Monday, May 18, 2009
Clinging on...
But you wouldn’t ever realise that. Because you’re too scared to let go.
Saturday, May 9, 2009
I need to remember...
To recreate the touch.
But I don’t feel the tingle in my nerves
With you that I used to as much.
I try to stroke my thumb
I close my eyes and think
Of your sweet breath on my hands
Of your lips on my skin as they sink
But the air creates no magic
The pretence does no justice
-to the joy in your smile
To the softness in your kiss
To the mischief in your eyes
To the love in your words.
No, the air only pierces
Through my mirage like brutal swords.
It awakens me to your absence
It reminds me of the void
It hits my face and runs
Like a lover annoyed
I know there’s no use chasing
I know the times have gone
I know I’m now awake
The dream’s left me alone
Yes, I think I was asleep
All through the days of joy
How else does one explain
Their sudden turn coy?
I think I lived a story-
A fairy tale for girls
The song, the dance, the laughter
Left me dizzy in a swirl
So dizzy that I now forget
The line between truth and lie
I mix up reality and illusion
It confuses me. I cry.
I cry because I know
It couldn’t have been a blur
But the loneliness tells me otherwise
The empty answers are a slur.
Why can’t I connect the past with today?
Why is my elation today so dismayed?
I ask you for the answers
I beg you to see
I know it all happened once
Won’t you try to assure me?
Friday, May 8, 2009
It Rained Today
Delhi and Bangalore. Bangalore and Delhi. Two places that I have now come to call home. A lot of people would be surprised to find me accepting a second home in Bangalore so soon. For them, the city is much too hostile to North Indians. For me, this is the city where it rains a lot.
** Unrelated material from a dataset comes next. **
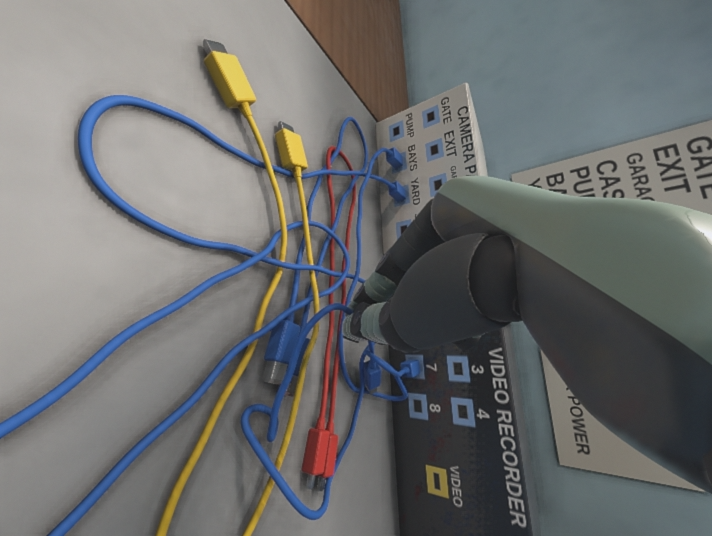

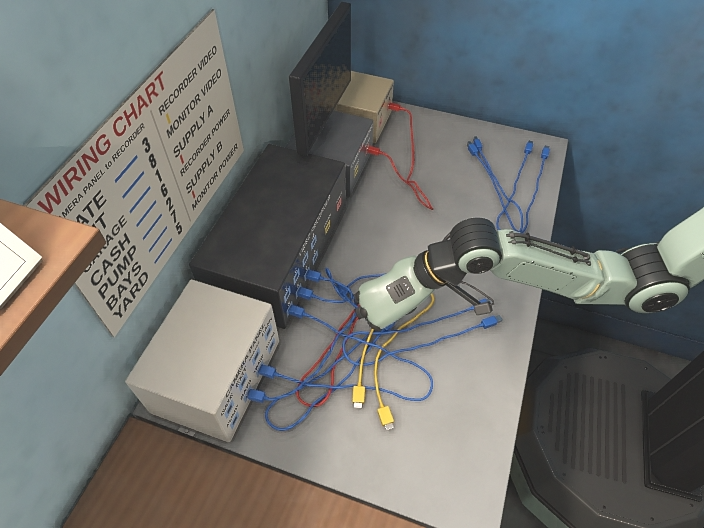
I remember my early months here, July, August, September. I used to promise myself that I would carry an umbrella whenever I would step out of the hostel. Downpours are quite unpredictable. Yes, I would forget more often than thought. But really, I am not complaining. There is nothing so natural that fills me with more joy (alright, maybe the ocean does. Am I a person with clichéd choices?) than heavy raindrops, or even light ones, on my head and dripping from my nose, with mud on my legs and soiled clothes on my body.
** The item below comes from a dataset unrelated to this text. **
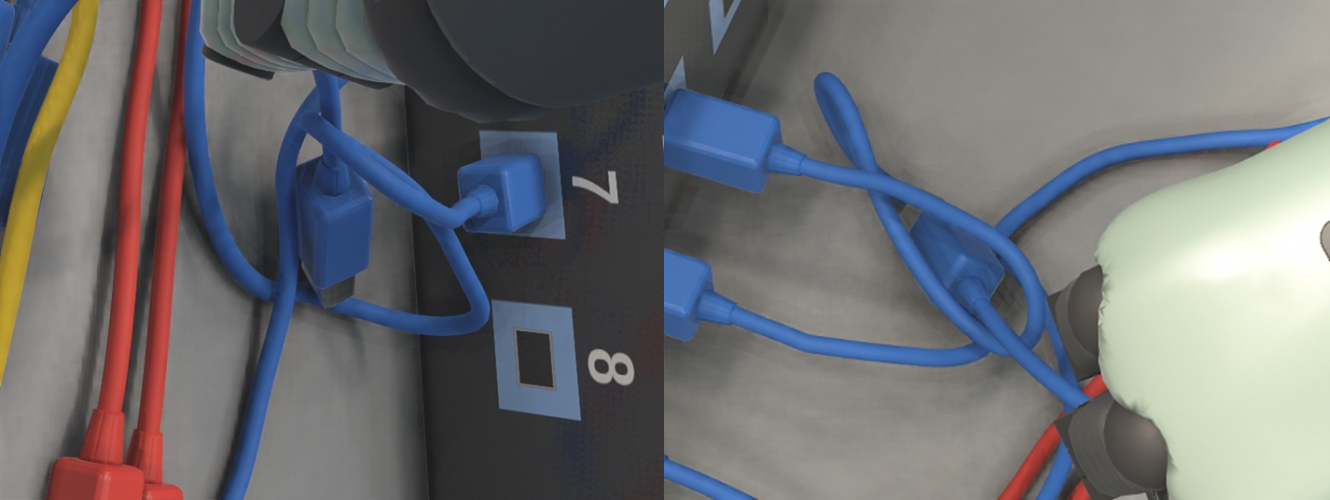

As a kid, I used to leave a bowl out in my veranda to fill with hailstones during a hailstorm. That would then serve as a dinner-time meal or something. Unhealthy, I heard someone say? Maybe. But so was the sand that I used to eat as a kid. Never got me ill. Why should this? It was all for the greater purpose of juvenile joy, unadulterated fun. I don’t know how apt the term unadulterated is here, though. But hey! That was hail, condensed out of evaporated water, which is devoid of all bacteria and dirt. No question of being unhealthy (my teacher later explained to me the concept of acid rain in urban dwellings. Delhi. Hmph.).
Now? Now I am a lot more conscious of getting wet in the rain. It’s been a long time since I did. Even before, for me it was never ‘dancing in the rain’, but just walking, standing, sitting, running sometimes, in the rain. I would spread my arms out like an eagle, tilt my head towards the sky, close my eyes, and just stand, with a quaint smile on my lips.
It rained today, and that’s what I did. I went to the terrace of my hostel building, spread my arms out like an eagle, tilted my head towards the sky, closed my eyes, and just stood... with a quaint smile on my lips.
Wednesday, May 6, 2009
Phoenix
While I am at it, might I also very shamefully confess that the horrendous beast called Writer’s Block has for long held me captive, and here I write, still under its chains, struggling to break free. You see, I had always prided myself in managing to let my emotions flow through the fingers, out from the pen. Lately,even though the emtions have been full, the ink seems to be elusive. From now on, I will wait for the day where I can lose myself in the world of rhymes again, to release myself of the human bondage of emotions and excuses of this world. Quite a heavy baggage to lug around in life; one that I unabashedly confess I had a swayamvar with. This is a promise I make here today. Since I don’t know how many out there care to hold me to my promise, I shall do it to myself.
Thing is, you need to prove yourself time and again, to gain the respect that you were previously used to. Thing also is that respect comes only to the winners. Hmmm. Not really. Let me rephrase that. You might have respect, you might not have respect, but in victory, you humble people (there are also cases I have seen in the recent past where victors were generous enough to give their own humility away to people. Believe me, that’s not what I am talking about).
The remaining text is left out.